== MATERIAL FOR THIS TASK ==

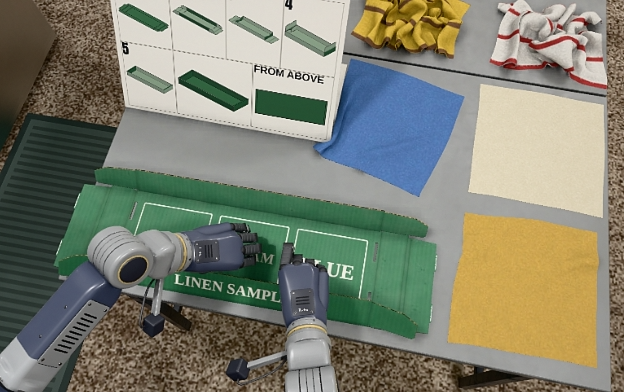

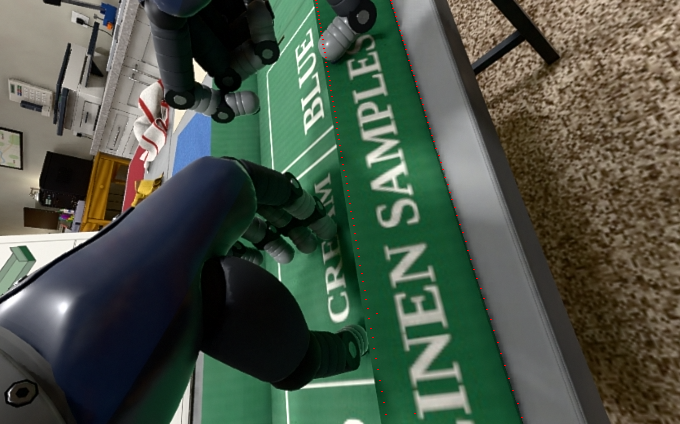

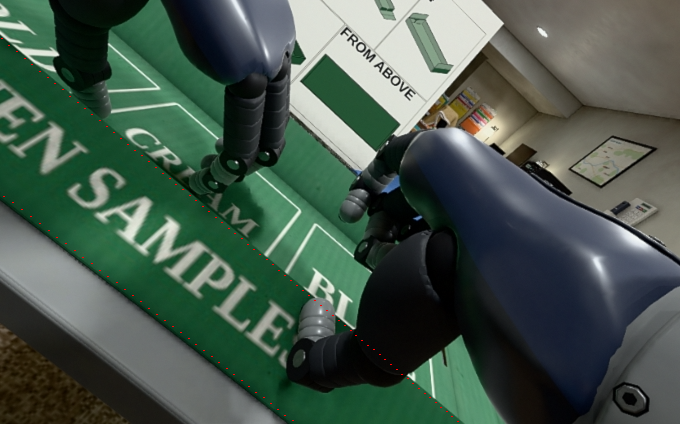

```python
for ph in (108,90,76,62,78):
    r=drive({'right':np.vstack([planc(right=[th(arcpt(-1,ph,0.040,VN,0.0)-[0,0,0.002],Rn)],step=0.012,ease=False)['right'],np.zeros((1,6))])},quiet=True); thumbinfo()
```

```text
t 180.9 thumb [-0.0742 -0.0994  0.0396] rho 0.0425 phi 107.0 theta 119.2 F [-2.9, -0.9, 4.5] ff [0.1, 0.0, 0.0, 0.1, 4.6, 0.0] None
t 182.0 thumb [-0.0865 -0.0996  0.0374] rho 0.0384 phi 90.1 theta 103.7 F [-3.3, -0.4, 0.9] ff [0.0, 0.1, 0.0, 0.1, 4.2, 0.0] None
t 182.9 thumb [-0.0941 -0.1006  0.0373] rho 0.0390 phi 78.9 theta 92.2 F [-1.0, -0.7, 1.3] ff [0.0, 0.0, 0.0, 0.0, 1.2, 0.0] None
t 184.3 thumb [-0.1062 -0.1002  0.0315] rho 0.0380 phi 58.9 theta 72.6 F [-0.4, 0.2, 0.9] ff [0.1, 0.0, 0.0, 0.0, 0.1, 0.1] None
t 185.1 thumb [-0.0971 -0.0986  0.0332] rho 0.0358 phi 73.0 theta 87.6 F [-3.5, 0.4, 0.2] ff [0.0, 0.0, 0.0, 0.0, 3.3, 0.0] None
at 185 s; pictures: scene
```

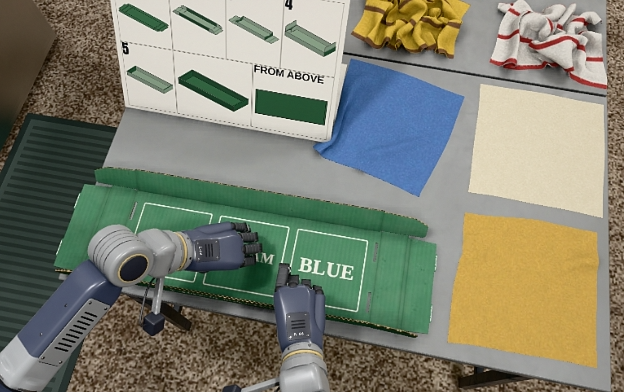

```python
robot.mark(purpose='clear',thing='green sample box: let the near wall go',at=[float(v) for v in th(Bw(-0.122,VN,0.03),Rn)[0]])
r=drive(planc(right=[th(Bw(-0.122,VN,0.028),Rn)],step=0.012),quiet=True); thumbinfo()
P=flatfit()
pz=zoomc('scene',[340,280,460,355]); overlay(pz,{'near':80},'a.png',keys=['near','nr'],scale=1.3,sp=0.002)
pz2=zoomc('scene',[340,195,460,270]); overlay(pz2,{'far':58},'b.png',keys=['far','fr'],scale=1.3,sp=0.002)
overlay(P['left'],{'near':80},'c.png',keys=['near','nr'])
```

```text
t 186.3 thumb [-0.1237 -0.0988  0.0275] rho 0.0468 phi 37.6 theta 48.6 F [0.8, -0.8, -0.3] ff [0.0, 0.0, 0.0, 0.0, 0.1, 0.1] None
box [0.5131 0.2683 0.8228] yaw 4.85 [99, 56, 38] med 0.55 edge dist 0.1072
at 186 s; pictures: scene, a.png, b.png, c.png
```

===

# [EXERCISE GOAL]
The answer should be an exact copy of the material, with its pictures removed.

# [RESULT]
```python
for ph in (108,90,76,62,78):
    r=drive({'right':np.vstack([planc(right=[th(arcpt(-1,ph,0.040,VN,0.0)-[0,0,0.002],Rn)],step=0.012,ease=False)['right'],np.zeros((1,6))])},quiet=True); thumbinfo()
```

```text
t 180.9 thumb [-0.0742 -0.0994  0.0396] rho 0.0425 phi 107.0 theta 119.2 F [-2.9, -0.9, 4.5] ff [0.1, 0.0, 0.0, 0.1, 4.6, 0.0] None
t 182.0 thumb [-0.0865 -0.0996  0.0374] rho 0.0384 phi 90.1 theta 103.7 F [-3.3, -0.4, 0.9] ff [0.0, 0.1, 0.0, 0.1, 4.2, 0.0] None
t 182.9 thumb [-0.0941 -0.1006  0.0373] rho 0.0390 phi 78.9 theta 92.2 F [-1.0, -0.7, 1.3] ff [0.0, 0.0, 0.0, 0.0, 1.2, 0.0] None
t 184.3 thumb [-0.1062 -0.1002  0.0315] rho 0.0380 phi 58.9 theta 72.6 F [-0.4, 0.2, 0.9] ff [0.1, 0.0, 0.0, 0.0, 0.1, 0.1] None
t 185.1 thumb [-0.0971 -0.0986  0.0332] rho 0.0358 phi 73.0 theta 87.6 F [-3.5, 0.4, 0.2] ff [0.0, 0.0, 0.0, 0.0, 3.3, 0.0] None
at 185 s; pictures: scene
```


```python
robot.mark(purpose='clear',thing='green sample box: let the near wall go',at=[float(v) for v in th(Bw(-0.122,VN,0.03),Rn)[0]])
r=drive(planc(right=[th(Bw(-0.122,VN,0.028),Rn)],step=0.012),quiet=True); thumbinfo()
P=flatfit()
pz=zoomc('scene',[340,280,460,355]); overlay(pz,{'near':80},'a.png',keys=['near','nr'],scale=1.3,sp=0.002)
pz2=zoomc('scene',[340,195,460,270]); overlay(pz2,{'far':58},'b.png',keys=['far','fr'],scale=1.3,sp=0.002)
overlay(P['left'],{'near':80},'c.png',keys=['near','nr'])
```

```text
t 186.3 thumb [-0.1237 -0.0988  0.0275] rho 0.0468 phi 37.6 theta 48.6 F [0.8, -0.8, -0.3] ff [0.0, 0.0, 0.0, 0.0, 0.1, 0.1] None
box [0.5131 0.2683 0.8228] yaw 4.85 [99, 56, 38] med 0.55 edge dist 0.1072
at 186 s; pictures: scene, a.png, b.png, c.png
```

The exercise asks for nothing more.